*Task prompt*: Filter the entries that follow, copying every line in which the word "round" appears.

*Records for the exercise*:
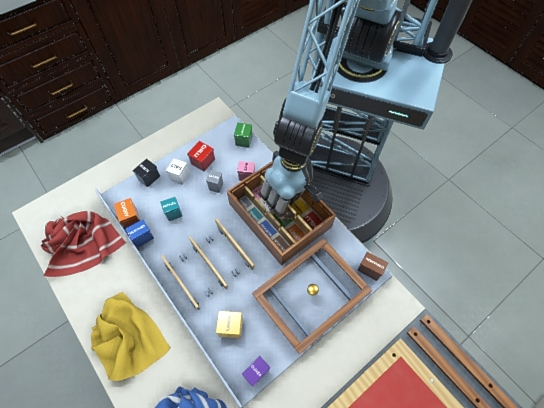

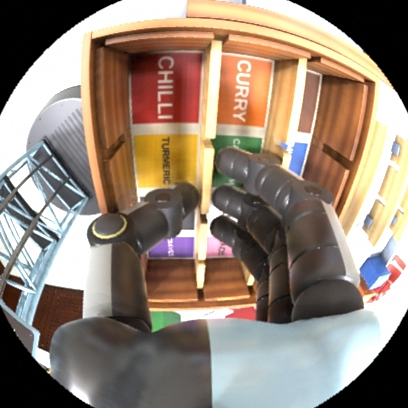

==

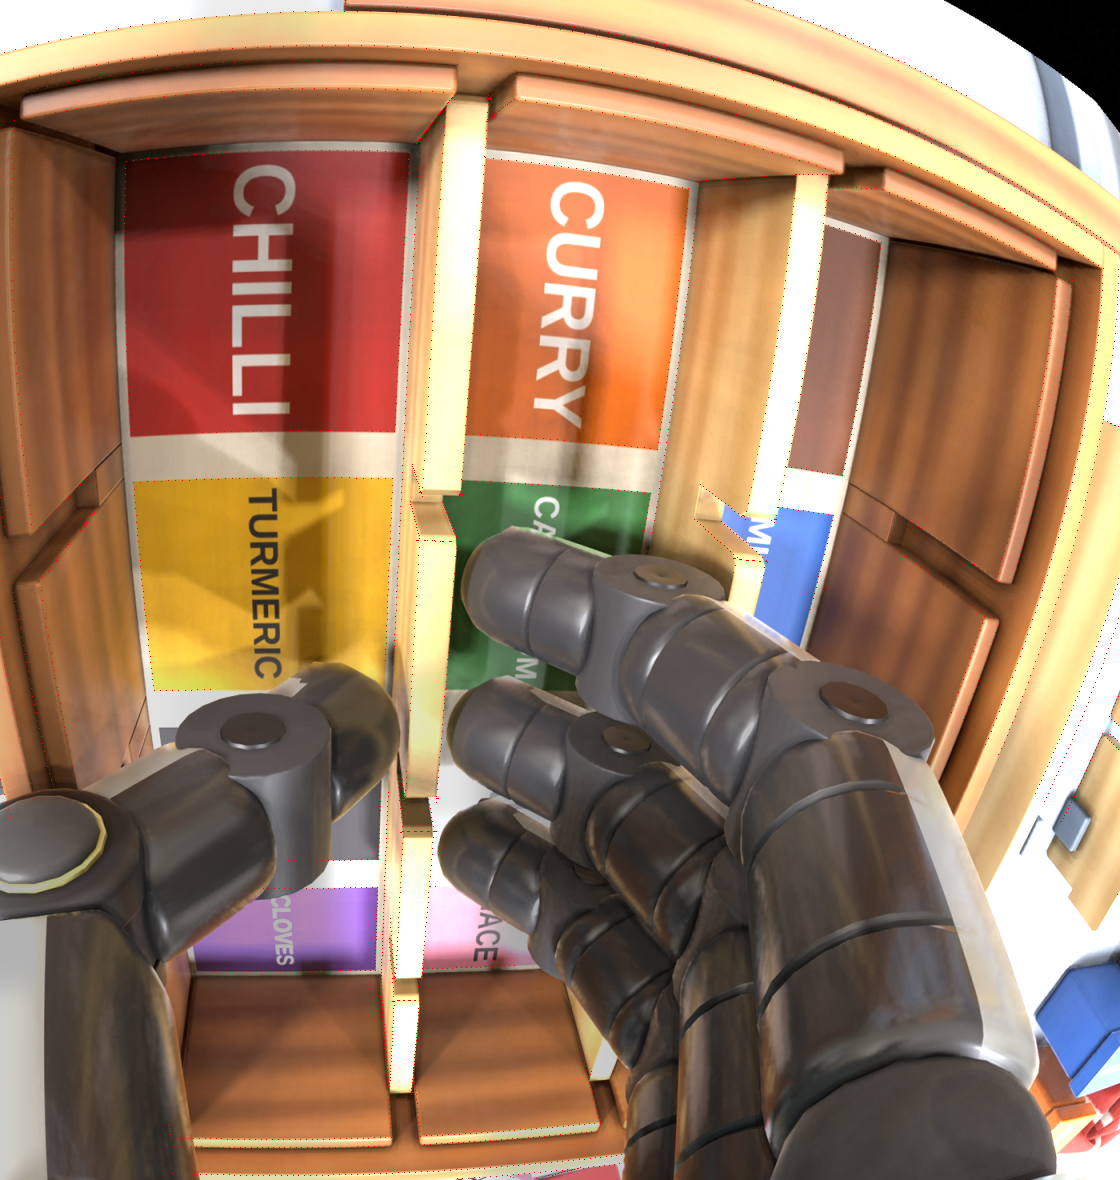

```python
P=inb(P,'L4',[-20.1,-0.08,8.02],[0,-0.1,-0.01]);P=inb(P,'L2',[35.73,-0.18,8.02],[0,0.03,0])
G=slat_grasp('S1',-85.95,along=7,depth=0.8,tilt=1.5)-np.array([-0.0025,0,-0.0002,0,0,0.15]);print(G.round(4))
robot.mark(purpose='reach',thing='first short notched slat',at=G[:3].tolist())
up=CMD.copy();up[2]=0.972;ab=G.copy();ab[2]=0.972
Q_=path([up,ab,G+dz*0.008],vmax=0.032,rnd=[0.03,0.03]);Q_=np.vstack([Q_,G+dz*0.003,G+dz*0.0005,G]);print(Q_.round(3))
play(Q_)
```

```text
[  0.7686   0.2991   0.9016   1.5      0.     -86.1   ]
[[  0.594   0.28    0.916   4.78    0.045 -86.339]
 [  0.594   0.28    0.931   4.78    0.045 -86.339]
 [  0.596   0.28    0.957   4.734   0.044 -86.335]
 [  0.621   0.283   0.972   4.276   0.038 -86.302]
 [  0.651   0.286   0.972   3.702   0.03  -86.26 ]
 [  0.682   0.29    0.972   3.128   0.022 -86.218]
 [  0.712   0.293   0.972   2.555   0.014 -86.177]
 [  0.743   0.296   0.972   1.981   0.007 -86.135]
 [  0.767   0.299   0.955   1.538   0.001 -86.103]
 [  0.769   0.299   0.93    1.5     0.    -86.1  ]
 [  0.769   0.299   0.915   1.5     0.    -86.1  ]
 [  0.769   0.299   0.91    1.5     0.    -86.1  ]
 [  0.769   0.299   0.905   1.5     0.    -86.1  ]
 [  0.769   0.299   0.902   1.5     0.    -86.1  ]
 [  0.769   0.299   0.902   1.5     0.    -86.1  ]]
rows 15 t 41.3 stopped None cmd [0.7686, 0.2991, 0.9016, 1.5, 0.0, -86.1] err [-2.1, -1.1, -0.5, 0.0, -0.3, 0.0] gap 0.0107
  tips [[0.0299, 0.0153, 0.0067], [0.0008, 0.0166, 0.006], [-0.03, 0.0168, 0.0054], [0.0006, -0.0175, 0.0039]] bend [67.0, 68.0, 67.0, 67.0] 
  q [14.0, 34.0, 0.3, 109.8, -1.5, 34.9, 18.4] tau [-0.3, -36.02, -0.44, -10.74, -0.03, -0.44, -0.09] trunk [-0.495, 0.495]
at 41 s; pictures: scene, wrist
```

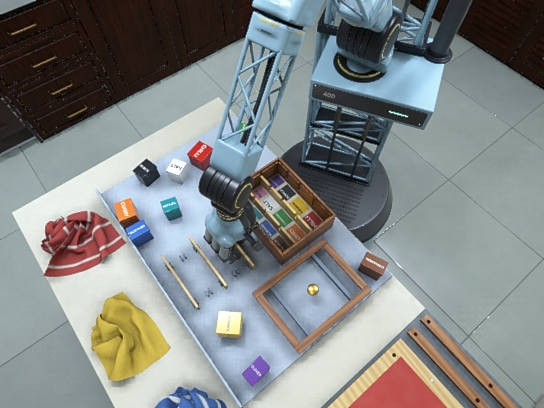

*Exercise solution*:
G=slat_grasp('S1',-85.95,along=7,depth=0.8,tilt=1.5)-np.array([-0.0025,0,-0.0002,0,0,0.15]);print(G.round(4))
Q_=path([up,ab,G+dz*0.008],vmax=0.032,rnd=[0.03,0.03]);Q_=np.vstack([Q_,G+dz*0.003,G+dz*0.0005,G]);print(Q_.round(3))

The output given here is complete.